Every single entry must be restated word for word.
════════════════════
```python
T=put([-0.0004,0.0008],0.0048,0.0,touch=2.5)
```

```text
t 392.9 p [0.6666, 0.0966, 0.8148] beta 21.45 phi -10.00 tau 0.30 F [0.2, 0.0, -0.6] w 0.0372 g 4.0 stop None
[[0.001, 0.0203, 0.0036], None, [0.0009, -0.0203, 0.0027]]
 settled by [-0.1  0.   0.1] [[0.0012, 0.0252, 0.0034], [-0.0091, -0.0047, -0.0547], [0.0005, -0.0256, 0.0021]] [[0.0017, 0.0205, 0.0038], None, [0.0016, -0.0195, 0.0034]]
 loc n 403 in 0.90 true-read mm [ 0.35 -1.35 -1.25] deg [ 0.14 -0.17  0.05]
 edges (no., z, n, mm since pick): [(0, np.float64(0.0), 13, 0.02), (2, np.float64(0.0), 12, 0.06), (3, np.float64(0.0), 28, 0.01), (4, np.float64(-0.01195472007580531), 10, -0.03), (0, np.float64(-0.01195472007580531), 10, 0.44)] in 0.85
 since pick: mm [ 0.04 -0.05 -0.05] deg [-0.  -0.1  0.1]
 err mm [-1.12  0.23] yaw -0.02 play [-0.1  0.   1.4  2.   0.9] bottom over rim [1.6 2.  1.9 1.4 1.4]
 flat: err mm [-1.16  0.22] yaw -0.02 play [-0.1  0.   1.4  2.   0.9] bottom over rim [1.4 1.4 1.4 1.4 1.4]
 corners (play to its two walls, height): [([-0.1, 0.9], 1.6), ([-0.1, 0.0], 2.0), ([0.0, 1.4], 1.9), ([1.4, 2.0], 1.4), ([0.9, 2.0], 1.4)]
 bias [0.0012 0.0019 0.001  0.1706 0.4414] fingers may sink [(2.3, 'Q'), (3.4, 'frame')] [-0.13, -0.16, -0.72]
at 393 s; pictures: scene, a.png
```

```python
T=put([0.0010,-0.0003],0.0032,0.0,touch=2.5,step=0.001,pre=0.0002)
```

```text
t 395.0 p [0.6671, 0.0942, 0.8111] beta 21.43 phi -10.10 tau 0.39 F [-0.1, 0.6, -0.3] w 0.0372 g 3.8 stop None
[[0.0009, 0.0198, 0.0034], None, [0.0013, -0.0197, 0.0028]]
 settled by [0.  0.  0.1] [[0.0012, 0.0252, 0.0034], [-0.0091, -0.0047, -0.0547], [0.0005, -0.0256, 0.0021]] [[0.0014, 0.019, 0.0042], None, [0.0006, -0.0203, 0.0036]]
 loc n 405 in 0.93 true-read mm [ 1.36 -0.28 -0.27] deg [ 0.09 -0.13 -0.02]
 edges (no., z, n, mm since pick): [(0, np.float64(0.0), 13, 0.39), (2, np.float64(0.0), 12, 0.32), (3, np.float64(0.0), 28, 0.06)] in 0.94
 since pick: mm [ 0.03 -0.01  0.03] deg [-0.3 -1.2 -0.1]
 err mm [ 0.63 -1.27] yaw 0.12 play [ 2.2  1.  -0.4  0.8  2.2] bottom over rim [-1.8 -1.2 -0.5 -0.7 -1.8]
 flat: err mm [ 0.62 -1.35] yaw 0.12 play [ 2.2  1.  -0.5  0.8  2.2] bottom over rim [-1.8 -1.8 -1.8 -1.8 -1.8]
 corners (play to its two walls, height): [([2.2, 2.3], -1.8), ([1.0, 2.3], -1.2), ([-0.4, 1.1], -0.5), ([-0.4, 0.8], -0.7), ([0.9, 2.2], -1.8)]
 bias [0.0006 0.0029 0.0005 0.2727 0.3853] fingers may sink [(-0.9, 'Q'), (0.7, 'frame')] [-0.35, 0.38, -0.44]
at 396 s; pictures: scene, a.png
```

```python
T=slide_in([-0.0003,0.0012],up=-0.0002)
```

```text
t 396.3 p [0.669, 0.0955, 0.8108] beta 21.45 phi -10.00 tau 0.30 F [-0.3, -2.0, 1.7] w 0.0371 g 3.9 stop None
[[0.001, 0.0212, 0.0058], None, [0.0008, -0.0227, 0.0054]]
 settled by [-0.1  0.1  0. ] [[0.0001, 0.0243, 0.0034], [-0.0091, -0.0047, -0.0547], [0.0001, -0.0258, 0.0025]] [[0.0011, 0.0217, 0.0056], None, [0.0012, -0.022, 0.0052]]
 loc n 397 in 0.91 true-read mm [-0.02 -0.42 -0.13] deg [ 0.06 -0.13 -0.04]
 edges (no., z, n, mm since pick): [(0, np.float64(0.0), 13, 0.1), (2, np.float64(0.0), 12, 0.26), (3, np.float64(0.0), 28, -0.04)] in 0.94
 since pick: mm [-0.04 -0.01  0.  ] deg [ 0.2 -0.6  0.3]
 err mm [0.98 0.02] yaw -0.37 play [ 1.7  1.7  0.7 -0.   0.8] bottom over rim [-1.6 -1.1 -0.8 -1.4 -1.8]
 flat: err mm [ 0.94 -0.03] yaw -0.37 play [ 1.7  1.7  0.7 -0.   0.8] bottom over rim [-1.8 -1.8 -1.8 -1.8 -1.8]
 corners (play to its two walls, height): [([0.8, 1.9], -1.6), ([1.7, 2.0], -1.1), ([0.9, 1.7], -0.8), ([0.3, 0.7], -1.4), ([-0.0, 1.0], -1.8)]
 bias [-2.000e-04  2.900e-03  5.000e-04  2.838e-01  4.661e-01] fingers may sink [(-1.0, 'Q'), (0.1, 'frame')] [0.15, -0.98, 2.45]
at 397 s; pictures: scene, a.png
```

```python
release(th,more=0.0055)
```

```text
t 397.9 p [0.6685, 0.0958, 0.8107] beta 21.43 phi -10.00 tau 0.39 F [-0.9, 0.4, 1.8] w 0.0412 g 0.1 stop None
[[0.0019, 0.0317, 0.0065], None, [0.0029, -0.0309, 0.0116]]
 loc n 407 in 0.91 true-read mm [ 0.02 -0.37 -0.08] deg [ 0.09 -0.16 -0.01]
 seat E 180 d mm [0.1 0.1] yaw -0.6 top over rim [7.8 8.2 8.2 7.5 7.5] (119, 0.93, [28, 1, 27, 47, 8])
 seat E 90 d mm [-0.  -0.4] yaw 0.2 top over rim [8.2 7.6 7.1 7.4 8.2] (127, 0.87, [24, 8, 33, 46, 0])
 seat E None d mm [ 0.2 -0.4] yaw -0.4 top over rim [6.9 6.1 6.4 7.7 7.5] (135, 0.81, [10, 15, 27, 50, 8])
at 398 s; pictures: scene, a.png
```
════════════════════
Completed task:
```python
T=put([-0.0004,0.0008],0.0048,0.0,touch=2.5)
```

```text
t 392.9 p [0.6666, 0.0966, 0.8148] beta 21.45 phi -10.00 tau 0.30 F [0.2, 0.0, -0.6] w 0.0372 g 4.0 stop None
[[0.001, 0.0203, 0.0036], None, [0.0009, -0.0203, 0.0027]]
 settled by [-0.1  0.   0.1] [[0.0012, 0.0252, 0.0034], [-0.0091, -0.0047, -0.0547], [0.0005, -0.0256, 0.0021]] [[0.0017, 0.0205, 0.0038], None, [0.0016, -0.0195, 0.0034]]
 loc n 403 in 0.90 true-read mm [ 0.35 -1.35 -1.25] deg [ 0.14 -0.17  0.05]
 edges (no., z, n, mm since pick): [(0, np.float64(0.0), 13, 0.02), (2, np.float64(0.0), 12, 0.06), (3, np.float64(0.0), 28, 0.01), (4, np.float64(-0.01195472007580531), 10, -0.03), (0, np.float64(-0.01195472007580531), 10, 0.44)] in 0.85
 since pick: mm [ 0.04 -0.05 -0.05] deg [-0.  -0.1  0.1]
 err mm [-1.12  0.23] yaw -0.02 play [-0.1  0.   1.4  2.   0.9] bottom over rim [1.6 2.  1.9 1.4 1.4]
 flat: err mm [-1.16  0.22] yaw -0.02 play [-0.1  0.   1.4  2.   0.9] bottom over rim [1.4 1.4 1.4 1.4 1.4]
 corners (play to its two walls, height): [([-0.1, 0.9], 1.6), ([-0.1, 0.0], 2.0), ([0.0, 1.4], 1.9), ([1.4, 2.0], 1.4), ([0.9, 2.0], 1.4)]
 bias [0.0012 0.0019 0.001  0.1706 0.4414] fingers may sink [(2.3, 'Q'), (3.4, 'frame')] [-0.13, -0.16, -0.72]
at 393 s; pictures: scene, a.png
```

```python
T=put([0.0010,-0.0003],0.0032,0.0,touch=2.5,step=0.001,pre=0.0002)
```

```text
t 395.0 p [0.6671, 0.0942, 0.8111] beta 21.43 phi -10.10 tau 0.39 F [-0.1, 0.6, -0.3] w 0.0372 g 3.8 stop None
[[0.0009, 0.0198, 0.0034], None, [0.0013, -0.0197, 0.0028]]
 settled by [0.  0.  0.1] [[0.0012, 0.0252, 0.0034], [-0.0091, -0.0047, -0.0547], [0.0005, -0.0256, 0.0021]] [[0.0014, 0.019, 0.0042], None, [0.0006, -0.0203, 0.0036]]
 loc n 405 in 0.93 true-read mm [ 1.36 -0.28 -0.27] deg [ 0.09 -0.13 -0.02]
 edges (no., z, n, mm since pick): [(0, np.float64(0.0), 13, 0.39), (2, np.float64(0.0), 12, 0.32), (3, np.float64(0.0), 28, 0.06)] in 0.94
 since pick: mm [ 0.03 -0.01  0.03] deg [-0.3 -1.2 -0.1]
 err mm [ 0.63 -1.27] yaw 0.12 play [ 2.2  1.  -0.4  0.8  2.2] bottom over rim [-1.8 -1.2 -0.5 -0.7 -1.8]
 flat: err mm [ 0.62 -1.35] yaw 0.12 play [ 2.2  1.  -0.5  0.8  2.2] bottom over rim [-1.8 -1.8 -1.8 -1.8 -1.8]
 corners (play to its two walls, height): [([2.2, 2.3], -1.8), ([1.0, 2.3], -1.2), ([-0.4, 1.1], -0.5), ([-0.4, 0.8], -0.7), ([0.9, 2.2], -1.8)]
 bias [0.0006 0.0029 0.0005 0.2727 0.3853] fingers may sink [(-0.9, 'Q'), (0.7, 'frame')] [-0.35, 0.38, -0.44]
at 396 s; pictures: scene, a.png
```

```python
T=slide_in([-0.0003,0.0012],up=-0.0002)
```

```text
t 396.3 p [0.669, 0.0955, 0.8108] beta 21.45 phi -10.00 tau 0.30 F [-0.3, -2.0, 1.7] w 0.0371 g 3.9 stop None
[[0.001, 0.0212, 0.0058], None, [0.0008, -0.0227, 0.0054]]
 settled by [-0.1  0.1  0. ] [[0.0001, 0.0243, 0.0034], [-0.0091, -0.0047, -0.0547], [0.0001, -0.0258, 0.0025]] [[0.0011, 0.0217, 0.0056], None, [0.0012, -0.022, 0.0052]]
 loc n 397 in 0.91 true-read mm [-0.02 -0.42 -0.13] deg [ 0.06 -0.13 -0.04]
 edges (no., z, n, mm since pick): [(0, np.float64(0.0), 13, 0.1), (2, np.float64(0.0), 12, 0.26), (3, np.float64(0.0), 28, -0.04)] in 0.94
 since pick: mm [-0.04 -0.01  0.  ] deg [ 0.2 -0.6  0.3]
 err mm [0.98 0.02] yaw -0.37 play [ 1.7  1.7  0.7 -0.   0.8] bottom over rim [-1.6 -1.1 -0.8 -1.4 -1.8]
 flat: err mm [ 0.94 -0.03] yaw -0.37 play [ 1.7  1.7  0.7 -0.   0.8] bottom over rim [-1.8 -1.8 -1.8 -1.8 -1.8]
 corners (play to its two walls, height): [([0.8, 1.9], -1.6), ([1.7, 2.0], -1.1), ([0.9, 1.7], -0.8), ([0.3, 0.7], -1.4), ([-0.0, 1.0], -1.8)]
 bias [-2.000e-04  2.900e-03  5.000e-04  2.838e-01  4.661e-01] fingers may sink [(-1.0, 'Q'), (0.1, 'frame')] [0.15, -0.98, 2.45]
at 397 s; pictures: scene, a.png
```

```python
release(th,more=0.0055)
```

```text
t 397.9 p [0.6685, 0.0958, 0.8107] beta 21.43 phi -10.00 tau 0.39 F [-0.9, 0.4, 1.8] w 0.0412 g 0.1 stop None
[[0.0019, 0.0317, 0.0065], None, [0.0029, -0.0309, 0.0116]]
 loc n 407 in 0.91 true-read mm [ 0.02 -0.37 -0.08] deg [ 0.09 -0.16 -0.01]
 seat E 180 d mm [0.1 0.1] yaw -0.6 top over rim [7.8 8.2 8.2 7.5 7.5] (119, 0.93, [28, 1, 27, 47, 8])
 seat E 90 d mm [-0.  -0.4] yaw 0.2 top over rim [8.2 7.6 7.1 7.4 8.2] (127, 0.87, [24, 8, 33, 46, 0])
 seat E None d mm [ 0.2 -0.4] yaw -0.4 top over rim [6.9 6.1 6.4 7.7 7.5] (135, 0.81, [10, 15, 27, 50, 8])
at 398 s; pictures: scene, a.png
```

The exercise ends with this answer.